Eventually the cow’s accommodation improved to the extent that is was often better than farmers’ houses. One big complaint was that these new byres were colder in winter and the farmer could no longer take a pail and tuck himself under a nice warm cow to avoid the wintry blasts.

I had one customer who in winter, regardless of the time of day, could immediately be found in the byre, with a pail handy just keeping warm! I had not been able to persuade him that a machine would get the job done faster, but when he was obliged to update his buildings, I got his order. He said that his byre lost it’s homeliness and the cows didn’t look all that happy either. But his wife had found him things to do to fill in the extra time he had suddenly found. Digging the garden and repairing the hen houses, etc, were some of these.

After installing a milking plant, it was customary for the fitter to instruct the farmer on how to use the machine for one or two milkings. This involved showing how to strip or take the units apart, and how to wash them effectively. Putting the machines on the cows could be a particularly hazardous occupation, as word had got about and it wasn’t long before a few visiting neighbours – who had just happened to be passing, called in to join the family, the kids and dogs to watch the new milking machine working.

There were not many telephones about at the time, usually one at the village Post Office, so how many folk got to know about the milking baffled me. I was sometimes tempted to take a crafty look around the surrounding hills to see if the ancient beacons had been lit! As can be imagined, the usual calm tranquility of the byre was more than a little disturbed by all the activity. The cows’ heads were waving about watching the audience and when the bright and shiny milking unit was placed between a pair of animals, their eyes took on the appearance of the proverbial organ stops or chapel hat pegs.

New milking machine - let’s start with Betsy

Farming in the North Pennine Dales
By Eric Wilson

Invariably the farmer would suggest starting with “Betsy”. “Anybody can milk Betsy, she’s as quiet as a lamb” he would say. So she was duly chosen to be introduced to the joys of machine milking.

On more than one occasion, after picking up the equipment from the dung channel, washing and re-assembling it, after starting with a so-called quiet cow like Betsy, I changed the plan. I decided to ask the farmer which cows gave him most trouble at milking time.

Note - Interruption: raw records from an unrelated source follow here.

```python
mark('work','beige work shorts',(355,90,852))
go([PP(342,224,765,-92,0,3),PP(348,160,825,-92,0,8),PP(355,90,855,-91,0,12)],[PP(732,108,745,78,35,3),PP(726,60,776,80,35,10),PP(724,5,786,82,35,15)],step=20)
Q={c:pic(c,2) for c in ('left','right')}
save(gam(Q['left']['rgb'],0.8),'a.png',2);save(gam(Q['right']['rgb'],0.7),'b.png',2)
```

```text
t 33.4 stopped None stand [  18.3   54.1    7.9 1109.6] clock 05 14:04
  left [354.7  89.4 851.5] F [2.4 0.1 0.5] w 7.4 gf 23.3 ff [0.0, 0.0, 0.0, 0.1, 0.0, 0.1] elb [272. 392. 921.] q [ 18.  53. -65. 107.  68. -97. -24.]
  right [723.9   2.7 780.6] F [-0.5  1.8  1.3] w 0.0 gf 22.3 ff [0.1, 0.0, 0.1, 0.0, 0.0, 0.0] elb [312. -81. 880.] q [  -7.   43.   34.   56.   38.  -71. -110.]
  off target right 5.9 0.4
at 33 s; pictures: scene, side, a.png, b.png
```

Strange as it may seem, they were usually the ones that gave least trouble with the machine. They must have disliked hand milking so much that they accepted the machine more willingly. At the time it seemed as though some of the cows would never take to being machine milked, but a few days later the sound of the engine being started was the signal for them to let their milk down, and they gave no further trouble.

The odd rogue cow cropped up now and again. She was usually spruced up and quietly entered in the market some distance from the local one, where not too many questions needed to be answered, although it did become the norm for the auctioneer to announce to prospective buyers that the cow in the ring had been machine milked.

It didn’t suit everyone that it had been machine milked as not all dairy farmers by this time had milking machines. Local wisdom had it that it was harder to hand milk a cow if it had been machine milked, but fortunately I never had to experiment or demonstrate in that direction.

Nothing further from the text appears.